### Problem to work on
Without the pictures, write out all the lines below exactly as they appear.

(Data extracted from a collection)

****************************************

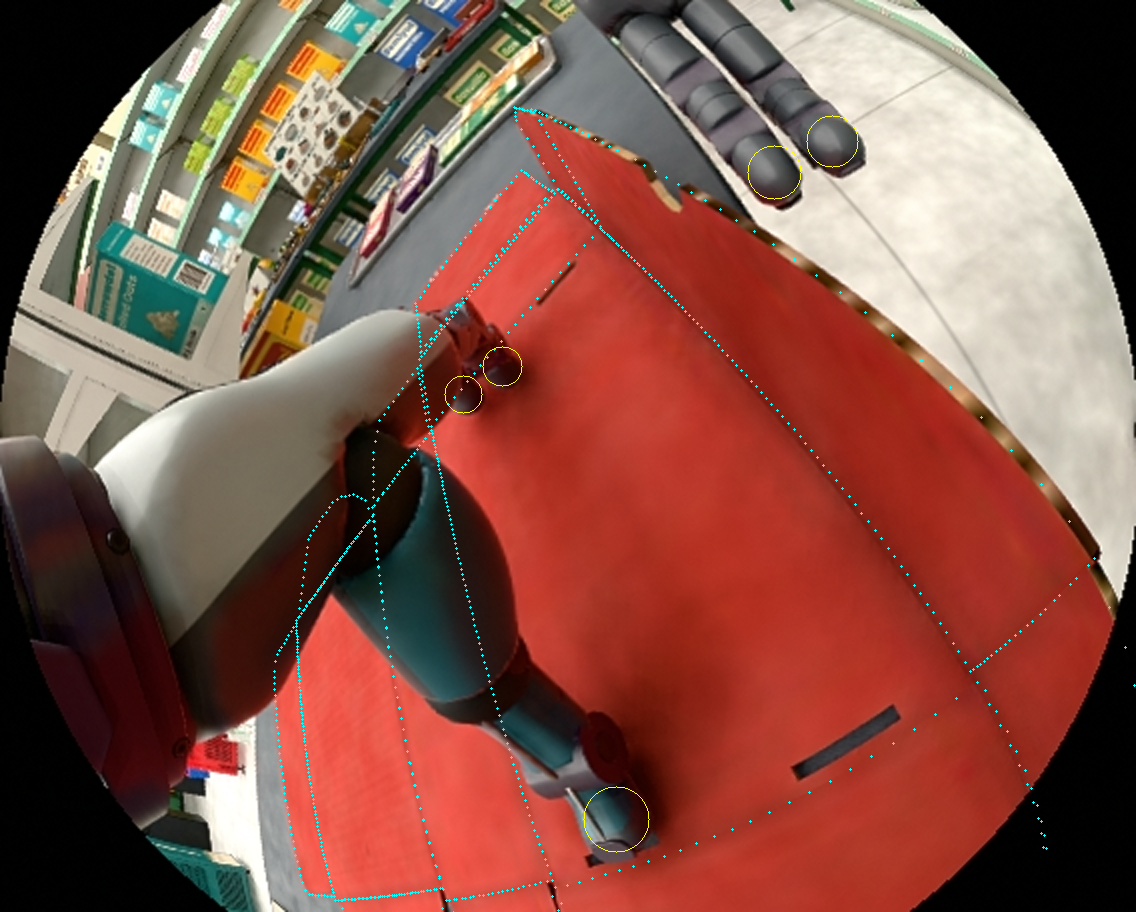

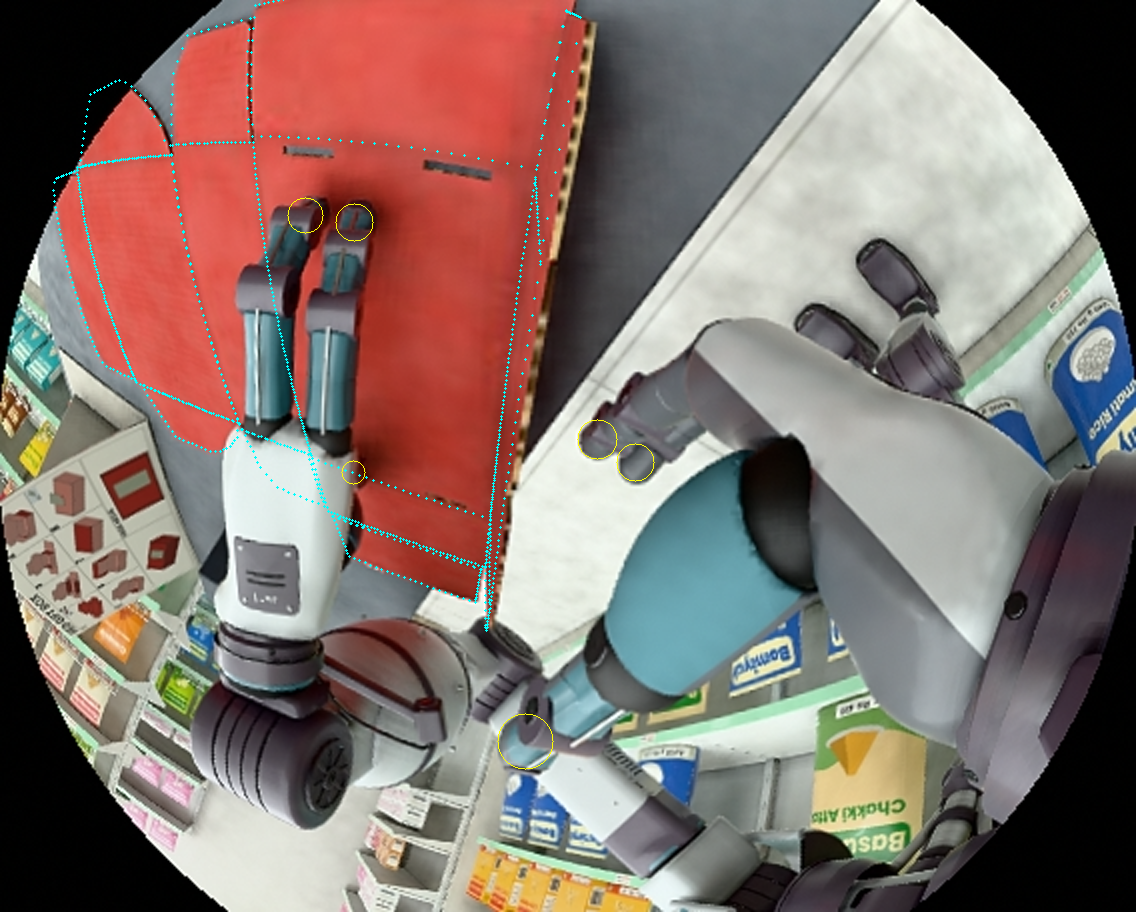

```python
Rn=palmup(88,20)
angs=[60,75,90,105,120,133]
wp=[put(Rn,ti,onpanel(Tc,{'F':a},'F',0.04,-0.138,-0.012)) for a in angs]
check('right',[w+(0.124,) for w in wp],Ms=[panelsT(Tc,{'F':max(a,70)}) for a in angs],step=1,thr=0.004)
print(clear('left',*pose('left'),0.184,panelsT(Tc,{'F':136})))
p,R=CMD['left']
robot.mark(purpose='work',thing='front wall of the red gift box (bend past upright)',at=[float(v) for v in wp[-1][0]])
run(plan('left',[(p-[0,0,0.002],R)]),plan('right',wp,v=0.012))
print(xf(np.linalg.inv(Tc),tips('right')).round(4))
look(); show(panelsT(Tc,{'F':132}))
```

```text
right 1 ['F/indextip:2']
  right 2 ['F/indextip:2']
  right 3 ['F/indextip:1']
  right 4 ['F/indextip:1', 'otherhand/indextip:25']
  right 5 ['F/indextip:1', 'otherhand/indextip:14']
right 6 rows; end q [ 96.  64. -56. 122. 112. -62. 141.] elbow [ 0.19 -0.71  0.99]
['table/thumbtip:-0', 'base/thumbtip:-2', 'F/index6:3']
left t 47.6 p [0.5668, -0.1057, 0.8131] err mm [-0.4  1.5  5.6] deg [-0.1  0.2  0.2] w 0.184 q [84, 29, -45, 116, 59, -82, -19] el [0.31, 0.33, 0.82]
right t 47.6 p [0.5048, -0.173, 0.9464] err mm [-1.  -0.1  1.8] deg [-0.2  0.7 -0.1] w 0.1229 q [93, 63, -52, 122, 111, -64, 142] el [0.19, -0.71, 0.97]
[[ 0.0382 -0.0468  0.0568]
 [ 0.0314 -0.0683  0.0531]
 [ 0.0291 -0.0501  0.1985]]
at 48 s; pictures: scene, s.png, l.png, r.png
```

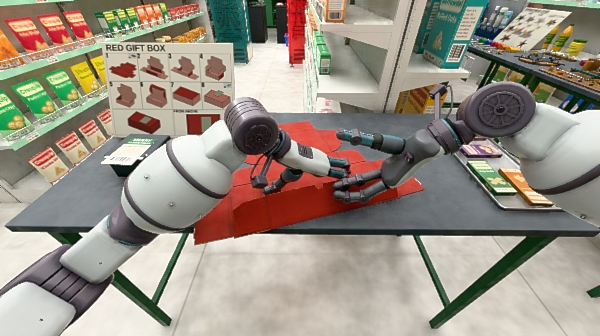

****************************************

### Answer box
```python
Rn=palmup(88,20)
angs=[60,75,90,105,120,133]
wp=[put(Rn,ti,onpanel(Tc,{'F':a},'F',0.04,-0.138,-0.012)) for a in angs]
check('right',[w+(0.124,) for w in wp],Ms=[panelsT(Tc,{'F':max(a,70)}) for a in angs],step=1,thr=0.004)
print(clear('left',*pose('left'),0.184,panelsT(Tc,{'F':136})))
p,R=CMD['left']
robot.mark(purpose='work',thing='front wall of the red gift box (bend past upright)',at=[float(v) for v in wp[-1][0]])
run(plan('left',[(p-[0,0,0.002],R)]),plan('right',wp,v=0.012))
print(xf(np.linalg.inv(Tc),tips('right')).round(4))
look(); show(panelsT(Tc,{'F':132}))
```

```text
right 1 ['F/indextip:2']
  right 2 ['F/indextip:2']
  right 3 ['F/indextip:1']
  right 4 ['F/indextip:1', 'otherhand/indextip:25']
  right 5 ['F/indextip:1', 'otherhand/indextip:14']
right 6 rows; end q [ 96.  64. -56. 122. 112. -62. 141.] elbow [ 0.19 -0.71  0.99]
['table/thumbtip:-0', 'base/thumbtip:-2', 'F/index6:3']
left t 47.6 p [0.5668, -0.1057, 0.8131] err mm [-0.4  1.5  5.6] deg [-0.1  0.2  0.2] w 0.184 q [84, 29, -45, 116, 59, -82, -19] el [0.31, 0.33, 0.82]
right t 47.6 p [0.5048, -0.173, 0.9464] err mm [-1.  -0.1  1.8] deg [-0.2  0.7 -0.1] w 0.1229 q [93, 63, -52, 122, 111, -64, 142] el [0.19, -0.71, 0.97]
[[ 0.0382 -0.0468  0.0568]
 [ 0.0314 -0.0683  0.0531]
 [ 0.0291 -0.0501  0.1985]]
at 48 s; pictures: scene, s.png, l.png, r.png
```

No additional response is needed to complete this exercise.